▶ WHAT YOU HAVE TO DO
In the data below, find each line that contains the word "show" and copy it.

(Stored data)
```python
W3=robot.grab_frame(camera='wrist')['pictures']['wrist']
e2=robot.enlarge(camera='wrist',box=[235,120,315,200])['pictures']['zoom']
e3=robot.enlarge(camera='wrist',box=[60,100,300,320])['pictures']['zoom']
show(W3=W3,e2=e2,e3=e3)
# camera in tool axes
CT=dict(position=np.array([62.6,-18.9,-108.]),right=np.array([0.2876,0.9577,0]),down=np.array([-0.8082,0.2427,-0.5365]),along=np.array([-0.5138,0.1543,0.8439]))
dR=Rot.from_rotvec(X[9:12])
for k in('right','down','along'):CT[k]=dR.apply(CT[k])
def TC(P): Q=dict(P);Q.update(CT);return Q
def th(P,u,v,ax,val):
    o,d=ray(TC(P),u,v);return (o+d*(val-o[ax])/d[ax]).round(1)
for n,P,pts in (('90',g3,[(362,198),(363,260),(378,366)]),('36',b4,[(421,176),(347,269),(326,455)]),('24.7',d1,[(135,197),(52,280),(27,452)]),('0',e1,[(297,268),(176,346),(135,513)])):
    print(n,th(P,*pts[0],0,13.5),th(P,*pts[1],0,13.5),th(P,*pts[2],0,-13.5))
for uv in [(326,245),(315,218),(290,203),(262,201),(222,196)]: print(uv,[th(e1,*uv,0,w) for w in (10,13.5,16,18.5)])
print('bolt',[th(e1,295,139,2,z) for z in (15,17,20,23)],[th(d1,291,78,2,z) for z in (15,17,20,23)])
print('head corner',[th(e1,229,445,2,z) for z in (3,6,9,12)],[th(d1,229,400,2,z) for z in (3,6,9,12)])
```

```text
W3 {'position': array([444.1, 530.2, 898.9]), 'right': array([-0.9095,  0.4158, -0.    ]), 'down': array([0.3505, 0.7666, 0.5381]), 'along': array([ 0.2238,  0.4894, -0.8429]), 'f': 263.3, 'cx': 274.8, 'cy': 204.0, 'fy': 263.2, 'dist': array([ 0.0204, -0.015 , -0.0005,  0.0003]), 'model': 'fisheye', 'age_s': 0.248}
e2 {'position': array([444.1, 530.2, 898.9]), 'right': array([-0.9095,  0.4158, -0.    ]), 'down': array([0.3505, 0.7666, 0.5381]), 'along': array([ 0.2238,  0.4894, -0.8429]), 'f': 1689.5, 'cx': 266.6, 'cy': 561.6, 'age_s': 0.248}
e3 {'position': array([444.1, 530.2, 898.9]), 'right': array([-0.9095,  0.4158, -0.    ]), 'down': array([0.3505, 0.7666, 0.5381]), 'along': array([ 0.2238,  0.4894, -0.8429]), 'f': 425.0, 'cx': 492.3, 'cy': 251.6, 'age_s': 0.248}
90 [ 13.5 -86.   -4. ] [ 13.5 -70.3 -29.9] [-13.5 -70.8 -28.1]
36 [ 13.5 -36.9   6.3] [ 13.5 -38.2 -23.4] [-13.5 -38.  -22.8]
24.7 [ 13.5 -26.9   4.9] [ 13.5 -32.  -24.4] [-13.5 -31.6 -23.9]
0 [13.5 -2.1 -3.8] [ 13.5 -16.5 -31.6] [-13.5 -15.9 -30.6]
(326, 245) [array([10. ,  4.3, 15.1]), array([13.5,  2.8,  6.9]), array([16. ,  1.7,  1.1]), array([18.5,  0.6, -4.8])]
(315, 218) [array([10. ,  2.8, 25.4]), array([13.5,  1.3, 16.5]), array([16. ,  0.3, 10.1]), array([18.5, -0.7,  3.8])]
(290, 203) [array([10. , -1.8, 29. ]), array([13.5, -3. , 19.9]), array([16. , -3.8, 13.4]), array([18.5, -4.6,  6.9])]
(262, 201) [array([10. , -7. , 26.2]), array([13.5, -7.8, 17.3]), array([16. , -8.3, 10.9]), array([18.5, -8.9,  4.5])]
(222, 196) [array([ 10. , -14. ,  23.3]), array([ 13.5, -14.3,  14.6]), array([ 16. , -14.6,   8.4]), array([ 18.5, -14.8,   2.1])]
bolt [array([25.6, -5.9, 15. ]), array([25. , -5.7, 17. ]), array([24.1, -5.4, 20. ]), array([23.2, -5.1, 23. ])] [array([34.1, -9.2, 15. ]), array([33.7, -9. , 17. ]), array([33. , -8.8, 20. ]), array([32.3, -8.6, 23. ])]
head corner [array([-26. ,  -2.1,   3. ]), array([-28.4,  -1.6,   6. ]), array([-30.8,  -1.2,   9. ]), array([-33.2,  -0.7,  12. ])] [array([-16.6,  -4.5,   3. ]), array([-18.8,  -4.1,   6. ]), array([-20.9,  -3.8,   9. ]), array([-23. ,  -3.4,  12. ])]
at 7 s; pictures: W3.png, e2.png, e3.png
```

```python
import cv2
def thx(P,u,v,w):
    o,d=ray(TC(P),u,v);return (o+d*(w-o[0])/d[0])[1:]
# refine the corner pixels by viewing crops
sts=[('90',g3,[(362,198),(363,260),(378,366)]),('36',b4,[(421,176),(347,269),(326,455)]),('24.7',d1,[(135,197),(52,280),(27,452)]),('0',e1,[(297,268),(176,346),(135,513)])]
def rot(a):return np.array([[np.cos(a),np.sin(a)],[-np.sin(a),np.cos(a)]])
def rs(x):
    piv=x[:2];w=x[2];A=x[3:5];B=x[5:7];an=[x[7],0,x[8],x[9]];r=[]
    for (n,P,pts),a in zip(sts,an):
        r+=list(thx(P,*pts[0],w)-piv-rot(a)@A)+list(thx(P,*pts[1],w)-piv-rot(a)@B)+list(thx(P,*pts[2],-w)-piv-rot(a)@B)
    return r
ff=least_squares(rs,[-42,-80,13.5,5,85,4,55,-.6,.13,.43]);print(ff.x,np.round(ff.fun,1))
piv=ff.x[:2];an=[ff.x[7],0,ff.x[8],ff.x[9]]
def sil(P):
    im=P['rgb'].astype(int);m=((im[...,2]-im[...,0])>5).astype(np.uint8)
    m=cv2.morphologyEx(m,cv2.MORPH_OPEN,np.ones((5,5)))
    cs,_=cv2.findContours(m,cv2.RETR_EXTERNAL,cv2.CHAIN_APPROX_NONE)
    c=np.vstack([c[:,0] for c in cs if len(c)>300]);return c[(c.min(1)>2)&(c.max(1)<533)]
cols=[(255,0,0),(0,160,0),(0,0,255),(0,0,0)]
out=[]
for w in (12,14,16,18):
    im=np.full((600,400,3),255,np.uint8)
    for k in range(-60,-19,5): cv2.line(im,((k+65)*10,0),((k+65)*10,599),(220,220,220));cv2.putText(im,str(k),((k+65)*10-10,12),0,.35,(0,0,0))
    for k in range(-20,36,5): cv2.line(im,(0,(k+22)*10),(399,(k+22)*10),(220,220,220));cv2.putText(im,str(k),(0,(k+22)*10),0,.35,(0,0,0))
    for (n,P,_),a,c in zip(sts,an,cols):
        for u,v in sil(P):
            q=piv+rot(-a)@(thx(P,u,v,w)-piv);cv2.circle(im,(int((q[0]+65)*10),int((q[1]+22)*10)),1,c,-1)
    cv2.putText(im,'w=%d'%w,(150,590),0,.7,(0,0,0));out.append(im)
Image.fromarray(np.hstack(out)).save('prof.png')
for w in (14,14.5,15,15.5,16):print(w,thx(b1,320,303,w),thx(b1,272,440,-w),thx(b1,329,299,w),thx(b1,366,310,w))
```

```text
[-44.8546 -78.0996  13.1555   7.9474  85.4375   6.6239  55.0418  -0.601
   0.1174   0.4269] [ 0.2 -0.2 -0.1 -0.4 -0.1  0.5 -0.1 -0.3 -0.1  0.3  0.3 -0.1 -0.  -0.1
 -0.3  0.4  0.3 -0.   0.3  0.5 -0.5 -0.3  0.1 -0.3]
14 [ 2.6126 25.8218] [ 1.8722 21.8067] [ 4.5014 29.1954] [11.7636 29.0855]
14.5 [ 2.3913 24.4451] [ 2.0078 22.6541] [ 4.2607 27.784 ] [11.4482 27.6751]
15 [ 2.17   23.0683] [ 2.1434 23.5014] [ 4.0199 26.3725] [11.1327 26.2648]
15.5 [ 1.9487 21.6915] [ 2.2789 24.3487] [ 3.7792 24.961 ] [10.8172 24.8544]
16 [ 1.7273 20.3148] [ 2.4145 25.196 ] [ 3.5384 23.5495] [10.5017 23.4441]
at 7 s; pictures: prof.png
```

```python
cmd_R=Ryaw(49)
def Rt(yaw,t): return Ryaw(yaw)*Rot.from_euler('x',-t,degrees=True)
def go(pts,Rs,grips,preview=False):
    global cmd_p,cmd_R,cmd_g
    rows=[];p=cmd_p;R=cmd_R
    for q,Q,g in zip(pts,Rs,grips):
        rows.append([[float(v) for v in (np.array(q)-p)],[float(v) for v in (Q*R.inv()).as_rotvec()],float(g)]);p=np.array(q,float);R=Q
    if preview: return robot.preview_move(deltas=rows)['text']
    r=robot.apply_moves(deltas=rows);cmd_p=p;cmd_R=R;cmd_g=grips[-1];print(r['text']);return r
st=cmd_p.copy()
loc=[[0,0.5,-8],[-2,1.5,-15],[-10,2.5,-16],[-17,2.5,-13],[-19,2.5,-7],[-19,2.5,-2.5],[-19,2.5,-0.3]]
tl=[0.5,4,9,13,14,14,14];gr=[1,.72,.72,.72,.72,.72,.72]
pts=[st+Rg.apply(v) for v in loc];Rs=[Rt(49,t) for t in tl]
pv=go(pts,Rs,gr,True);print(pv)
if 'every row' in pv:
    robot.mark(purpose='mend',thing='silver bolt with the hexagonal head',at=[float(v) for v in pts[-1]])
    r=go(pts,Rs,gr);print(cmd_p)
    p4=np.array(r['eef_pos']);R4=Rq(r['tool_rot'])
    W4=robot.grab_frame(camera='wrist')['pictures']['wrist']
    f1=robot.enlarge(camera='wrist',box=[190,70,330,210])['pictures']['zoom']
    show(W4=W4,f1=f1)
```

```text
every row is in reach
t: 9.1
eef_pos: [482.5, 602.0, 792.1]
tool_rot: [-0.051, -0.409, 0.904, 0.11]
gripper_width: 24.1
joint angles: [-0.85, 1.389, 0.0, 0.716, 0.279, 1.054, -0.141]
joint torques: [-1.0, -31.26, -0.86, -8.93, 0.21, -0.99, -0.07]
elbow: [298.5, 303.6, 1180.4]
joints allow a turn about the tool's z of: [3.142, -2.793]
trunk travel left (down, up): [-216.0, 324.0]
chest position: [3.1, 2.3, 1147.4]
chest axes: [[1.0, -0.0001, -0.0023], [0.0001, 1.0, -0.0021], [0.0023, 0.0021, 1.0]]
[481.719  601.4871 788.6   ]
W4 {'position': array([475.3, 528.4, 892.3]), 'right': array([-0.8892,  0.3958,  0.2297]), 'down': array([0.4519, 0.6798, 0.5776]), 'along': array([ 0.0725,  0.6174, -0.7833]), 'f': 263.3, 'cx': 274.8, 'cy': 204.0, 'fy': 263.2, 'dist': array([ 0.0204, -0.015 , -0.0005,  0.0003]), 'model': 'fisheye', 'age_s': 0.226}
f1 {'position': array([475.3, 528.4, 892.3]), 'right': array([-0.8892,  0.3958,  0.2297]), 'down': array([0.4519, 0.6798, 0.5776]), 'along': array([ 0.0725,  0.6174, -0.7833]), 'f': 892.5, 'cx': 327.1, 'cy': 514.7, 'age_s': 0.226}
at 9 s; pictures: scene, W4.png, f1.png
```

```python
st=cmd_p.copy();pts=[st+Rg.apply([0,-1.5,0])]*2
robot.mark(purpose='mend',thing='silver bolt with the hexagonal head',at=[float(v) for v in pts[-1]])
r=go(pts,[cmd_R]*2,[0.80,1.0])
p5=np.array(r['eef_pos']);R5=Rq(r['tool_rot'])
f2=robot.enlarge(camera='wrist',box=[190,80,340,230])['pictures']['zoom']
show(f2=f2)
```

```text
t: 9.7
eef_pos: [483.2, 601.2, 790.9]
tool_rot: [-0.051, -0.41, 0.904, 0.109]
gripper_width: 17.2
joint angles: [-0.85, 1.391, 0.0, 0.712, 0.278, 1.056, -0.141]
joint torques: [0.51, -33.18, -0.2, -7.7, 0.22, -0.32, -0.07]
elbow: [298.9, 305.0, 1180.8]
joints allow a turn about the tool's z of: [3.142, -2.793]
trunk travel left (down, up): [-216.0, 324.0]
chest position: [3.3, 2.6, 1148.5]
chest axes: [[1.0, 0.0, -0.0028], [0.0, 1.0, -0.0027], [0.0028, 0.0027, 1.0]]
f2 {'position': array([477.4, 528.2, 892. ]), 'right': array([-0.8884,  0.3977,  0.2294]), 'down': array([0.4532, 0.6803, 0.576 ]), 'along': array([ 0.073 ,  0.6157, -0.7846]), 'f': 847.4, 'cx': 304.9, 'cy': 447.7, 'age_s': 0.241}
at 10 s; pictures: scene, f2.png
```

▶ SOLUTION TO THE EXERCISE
show(W3=W3,e2=e2,e3=e3)
    show(W4=W4,f1=f1)
show(f2=f2)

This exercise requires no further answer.